Peintre lyonnais qui eut une brève carrière, Georges Dupré nous est connu principalement par les diverses mentions d’oeuvres qu’il présenta aux Salons de Paris et de Lyon de 1828 à 1853. Élève de Pierre Révoil (1776-1842) à l’École des beauxarts de Lyon entre 1825 et 1827, il reste fidèle à son maître en exécutant principalement sujets religieux et historiques, ainsi que quelques portraits.

Dans cet autoportrait de jeunesse, l’artiste a fait le choix de se représenter dans l’intimité de l’atelier ou, du moins, dans un lieu que des objets personnels accrochés au mur identifient comme un cabinet privé. Le visage de face et le buste de trois quarts, il scrute le spectateur invité à pénétrer dans son intimité, effet que renforcent sa tenue décontractée, le cadrage serré, et le format réduit qui suppose la proximité physique du spectateur, afin d’en apprécier les détails.

Le jeune peintre tient dans sa main droite, relevée, un porte-plume, indiquant qu’il est interrompu dans son travail. À cette affirmation de son statut d’artiste s’ajoute l’expression de son ambition, puisque le visage au large front et à la coiffure volumineuse est surmonté d’une couronne de lauriers, symbole d’une réussite, ou tout du moins d’un idéal vers lequel il faut tendre.

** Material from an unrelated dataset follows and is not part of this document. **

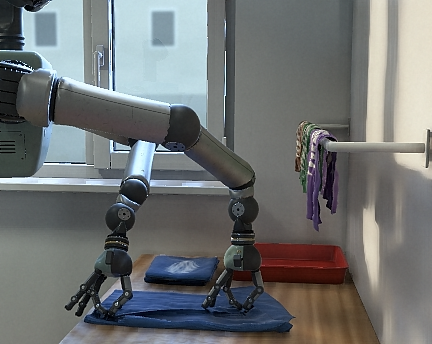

L’espace où prend place l’artiste est celui d’un intérieur consacré aux arts et à la détente, comme l’indique l’arrière-plan. Dans l’angle supérieur droit est visible en partie un tableau au cadre imposant, sans qu’il soit possible de dire s’il s’agit d’une oeuvre de l’artiste ou d’une toile dédiée à sa délectation. Sur la gauche, deux objets pittoresques, caractéristiques d’un atelier du XIXe siècle. Alors que la musique romantique connaît son âge d’or, une importante lyre de style Empire à la caisse décorée de rinceaux évoque sans doute le goût de l’artiste pour cette discipline. Cet intérêt pour une autre forme d’art que la sienne montre que l’artiste, comme beaucoup d’autres, veut donner de lui l’image d’un homme cultivé et sociable. De plus, le poignard dont le manche est visible à gauche évoque sans doute un souvenir de voyage, ou du moins un intérêt pour les cultures orientales. En effet, le goût pour l’Orient va être une préoccupation majeure pour les artistes de ce siècle – un an après l’exécution de cet autoportrait le jeune Delacroix réalisera son fameux voyage au Maroc d’où il rapportera de nombreux souvenirs.

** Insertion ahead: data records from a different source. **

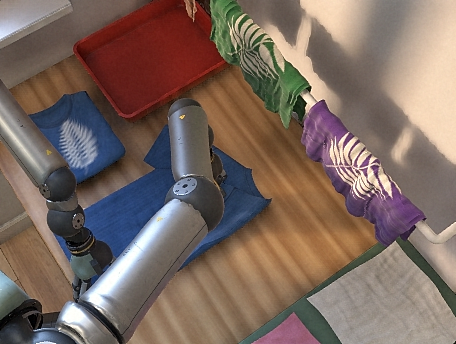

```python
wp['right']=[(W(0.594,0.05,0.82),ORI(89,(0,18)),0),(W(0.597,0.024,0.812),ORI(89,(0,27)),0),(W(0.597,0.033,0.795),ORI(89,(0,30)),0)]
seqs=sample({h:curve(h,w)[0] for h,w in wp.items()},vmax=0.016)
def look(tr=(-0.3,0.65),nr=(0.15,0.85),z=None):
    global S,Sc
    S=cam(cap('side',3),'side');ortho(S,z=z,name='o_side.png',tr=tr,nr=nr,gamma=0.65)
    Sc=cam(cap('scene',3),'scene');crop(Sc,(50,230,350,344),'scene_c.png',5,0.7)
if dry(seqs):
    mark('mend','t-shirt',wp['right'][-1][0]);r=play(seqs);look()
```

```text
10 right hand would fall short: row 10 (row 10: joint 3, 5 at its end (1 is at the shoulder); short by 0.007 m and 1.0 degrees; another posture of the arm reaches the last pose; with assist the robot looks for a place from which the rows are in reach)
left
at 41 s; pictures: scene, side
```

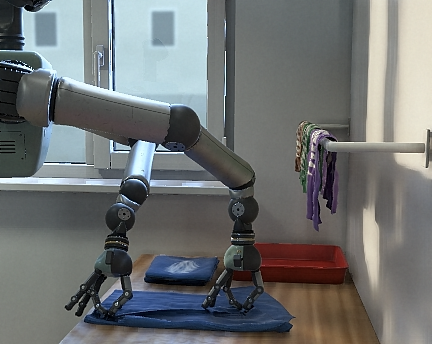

L’artiste de seulement vingt-quatre ans nous propose ici une oeuvre iconographiquement riche dans laquelle il démontre sa maîtrise technique. Les effets gradués de la lumière – reflets ténus sur la main, plus caressants sur le visage, et vifs sur la chemise blanche – sont parfaitement maîtrisés et démontrent un peintre accompli qui a mérité son titre et ses entrées aux divers salons.

Quoique de format réduit, cet autoportrait de jeunesse, à la fois intime et ambitieux, contient au fond un véritable programme de vie artistique, un voeu face auquel l’artiste nous prend comme témoins. (P.B.)